Even though her soft piles of money probably ease the experience a little, the fact is that splitting up is never easy — and is even more unfortunate for a family with kids. But I got to thinking about Paltrow’s brand, too. GOOP is a lifestyle website/store/thing that teaches you how to live like a rich macrobiotic WASP-y lady. That is: beautifully.
Folks who don’t make GOOP-level bank look to Pinterest to beautify their lives with a little less Nordstroms and a little more D.I.Y. Sadly, some of those first folksy burlap-and-lace Pinterest weddings have probably resulted in some less-beautiful
divorces conscious uncouplings by now. So the question is: if you’re a person who carefully curates every detail of your life to Etsy-level twee perfection, how do you divorce with style? What kind of cupcakes? HOW MANY MASON JARS?
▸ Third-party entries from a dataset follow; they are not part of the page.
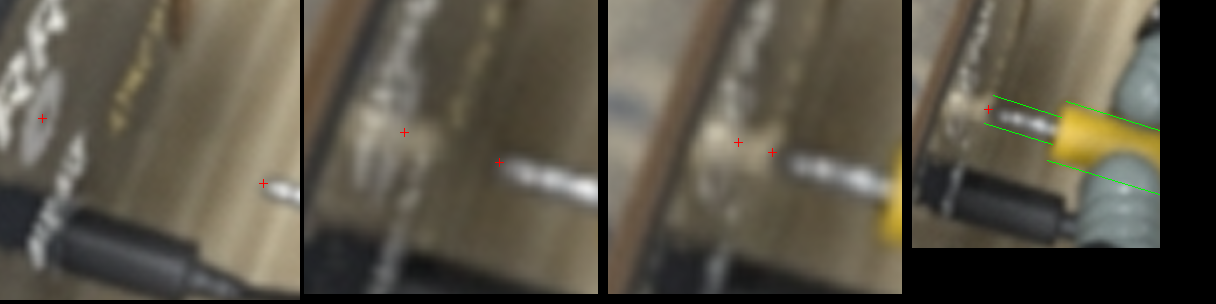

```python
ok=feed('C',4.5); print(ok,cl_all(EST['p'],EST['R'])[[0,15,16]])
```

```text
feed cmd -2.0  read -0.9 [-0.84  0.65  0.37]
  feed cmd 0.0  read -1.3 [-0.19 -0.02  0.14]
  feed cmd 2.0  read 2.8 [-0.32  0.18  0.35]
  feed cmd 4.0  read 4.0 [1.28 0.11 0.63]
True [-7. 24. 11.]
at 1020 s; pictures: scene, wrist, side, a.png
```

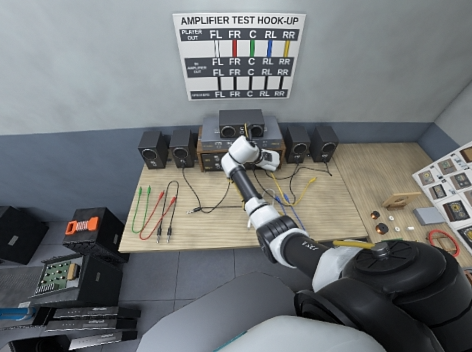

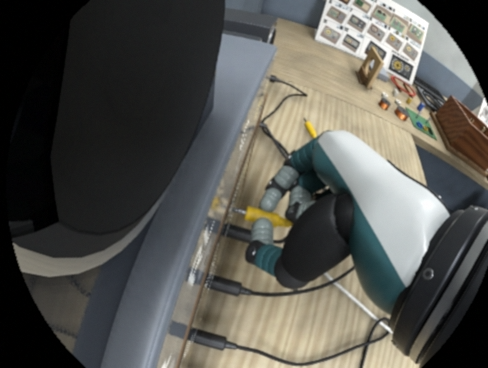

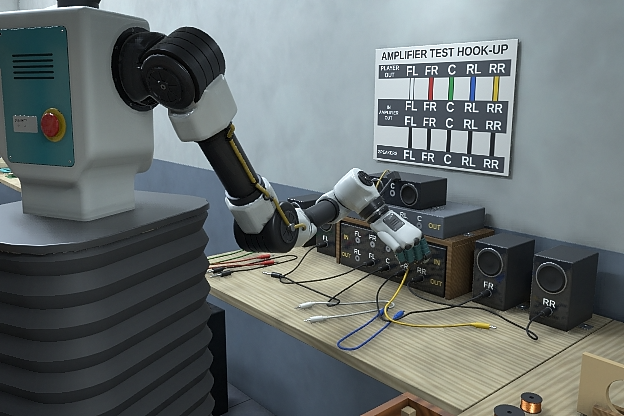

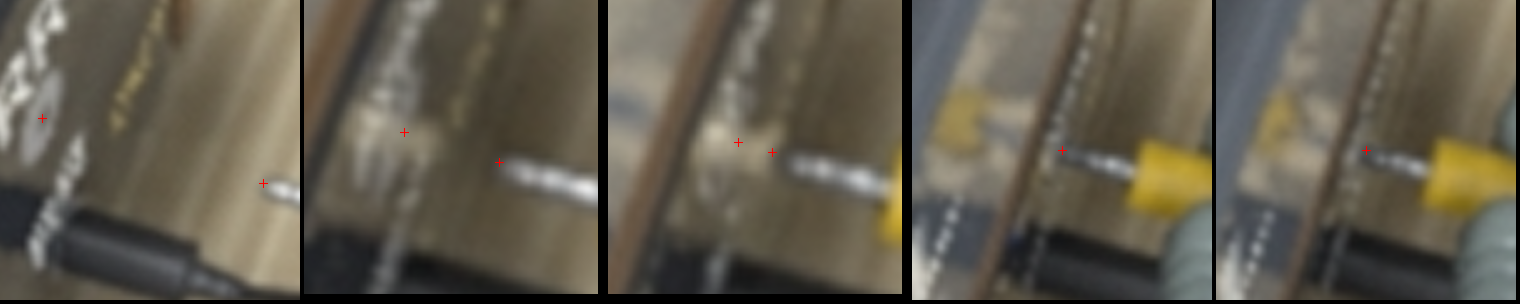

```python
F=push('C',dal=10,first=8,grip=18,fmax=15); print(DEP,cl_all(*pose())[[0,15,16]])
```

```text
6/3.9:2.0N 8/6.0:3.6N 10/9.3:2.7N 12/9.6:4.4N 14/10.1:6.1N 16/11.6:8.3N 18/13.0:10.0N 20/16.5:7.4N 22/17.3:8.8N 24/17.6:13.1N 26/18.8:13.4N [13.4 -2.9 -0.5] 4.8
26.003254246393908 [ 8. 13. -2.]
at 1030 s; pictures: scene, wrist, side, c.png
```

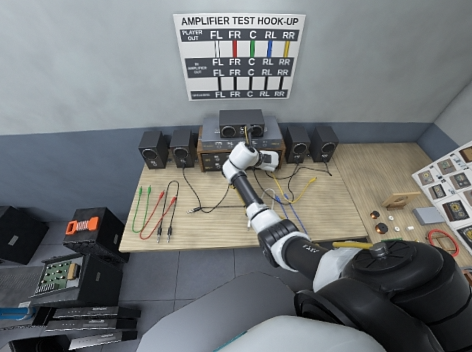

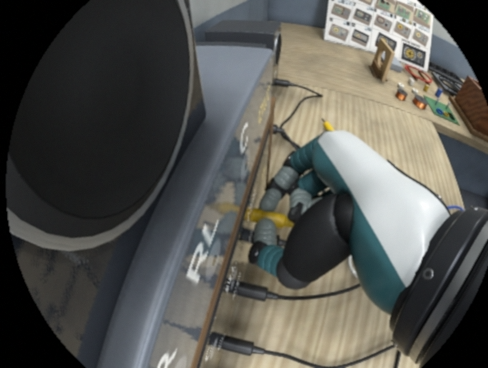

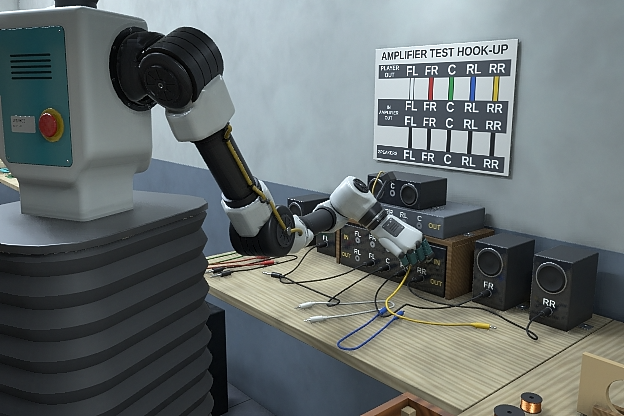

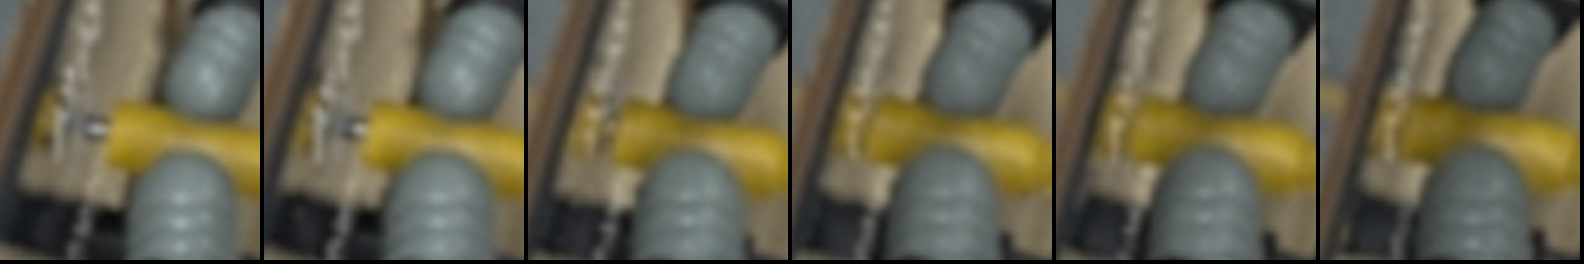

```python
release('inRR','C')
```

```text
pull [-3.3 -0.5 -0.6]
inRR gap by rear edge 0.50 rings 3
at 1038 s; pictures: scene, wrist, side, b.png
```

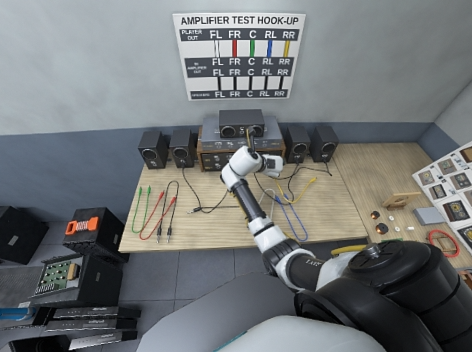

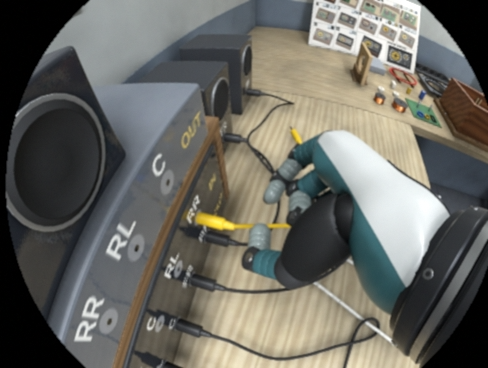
Here’s how I think a Paltrow-worthy Pinterest divorce board would look – the sad but real end to many a Pinterest wedding:
But that’s not all! Try these other GOOP-y pins to cutify your split:
- A divorce party … with a photobooth!
- Have your attorney wear Bluegrasss-y suspenders
- Everyone at the child support hearings sits on hay bales
- How to eat your feelings? Gluten-free cupcaaaaakes!
- Out-of-context quotes from Dr. Seuss and Winnie-the-Pooh
- Repurpose your used tissues into seasonal art or faux flowers
- A baby wearing an absurdly large head-decoration
- Burn his stuff in a bonfire – AND make gourmet s’mores over the embers!
- Keep track of your attorney and realtor appointments in a ‘bulletin board’ made from an old barn window
- When the divorce is finalized, have your friends greet you outside of the courthouse with sparklers!
- After your S.O. cheats, construct some rustic signage outside of the house telling him exactly where he can go!
- Not speaking? Communicate through adorable chalkboard slates!